The cororonavirus pandemic has brought pressure injuries into sharp focus. The incidence of pressure injuries has dramatically risen amongst patients and health professionals alike. This is due by the global increase in ICU admissions, considerable rise in the need of mechanical ventilation, increased use of prone positioning to treat acute respiratory distress syndrome, and sharp increase in the use of personal protective equipment and medical devices. Pressure injuries susceptible to opportunistic multi-drug resistant infections (MDR) can result in delayed treatment, septicemia, osteomyelitis, amputation, and death. Failure and reduced efficacy of antibiotic treatment are frequently reported for MDR strains for infections located in areas of limited vascularization in COVID-19 patients. An alternative or supplement to antibiotic therapy is the use of bacteriophages to target bacterial infections. Administration of phages in humans requires an appropriate delivery system. The production of stable, non-toxic spray under physiological conditions constitutes a novel approach for the safe translation of bacteriophages to the clinic. To this end we encapsulated the bacteriophage cocktail in amino acid-based biodegradable polymers for a prolonged delivery of phages at the site of injury. A pre-IND meeting was held with the FDA in 2020 to establish a comprehensive CMC and clinical program for Phagelux product PL-03-BM. In this collaborative research project, we aim to characterize engineering and preclinical batches of microencapsulated phages in order to clarify issues related to CMC and further the overall drug development program PL-03-BM for the treatment and prevention of pressure ulcer wound infections.

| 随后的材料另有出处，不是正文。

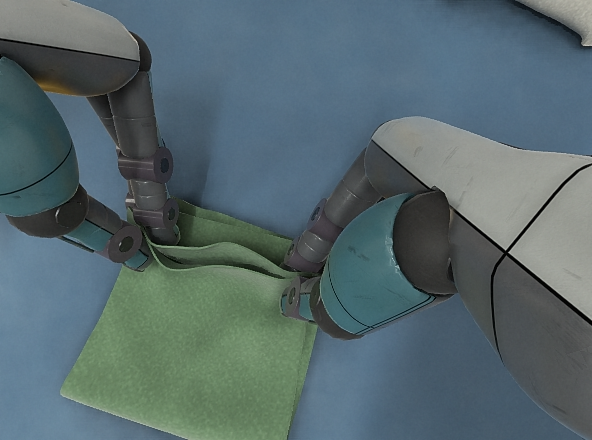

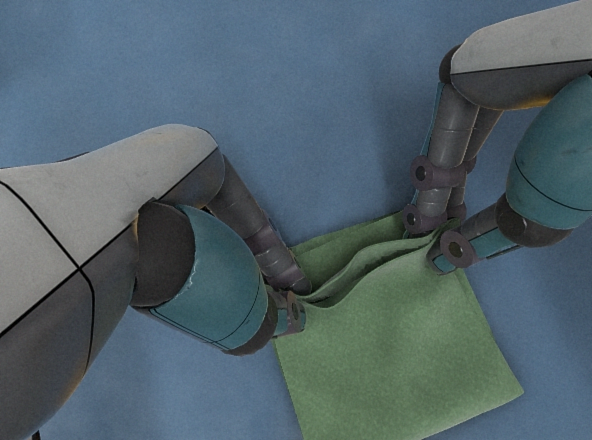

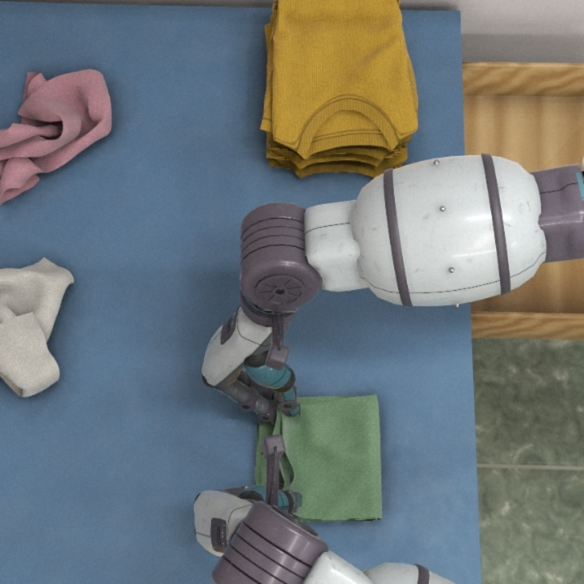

Cororonavirus大流行使压力损伤引起了鲜明的重点。在患者和卫生专业人员中，压力损伤的发生率都显着增加。这是由于ICU入院的全球增加，机械通气的需要大幅上升，易于使用易于治疗急性呼吸遇险综合症的使用以及使用个人防护设备和医疗设备的急剧增加。 容易受到机会性多药物抗性感染（MDR）敏感的压力损伤可能导致延迟治疗，败血病，骨髓炎，截肢和死亡。经常报道抗生素治疗的衰竭和抗生素治疗的疗效，用于MDR菌株在CoVID-19患者中有限血管化区域的感染。 抗生素疗法的替代或补充是使用噬菌体靶向细菌感染。人类噬菌体的管理需要适当的输送系统。 在生理条件下稳定的无毒喷雾的产生构成了一种将噬菌体安全转换为诊所的新方法。为此，我们将基于氨基酸的可生物降解聚合物中的噬菌体鸡尾酒封装，以长时间在损伤部位递送噬菌体。 2020年与FDA举行了一次预印度会议，以建立Phagelux Product PL-03-BM的全面CMC和临床计划。在这个合作研究项目中，我们旨在表征微囊化噬菌体的工程和临床前批次，以澄清与CMC相关的问题，并进一步进一步治疗和预防压力溃疡伤口感染的总体药物开发计划PL-03-BM。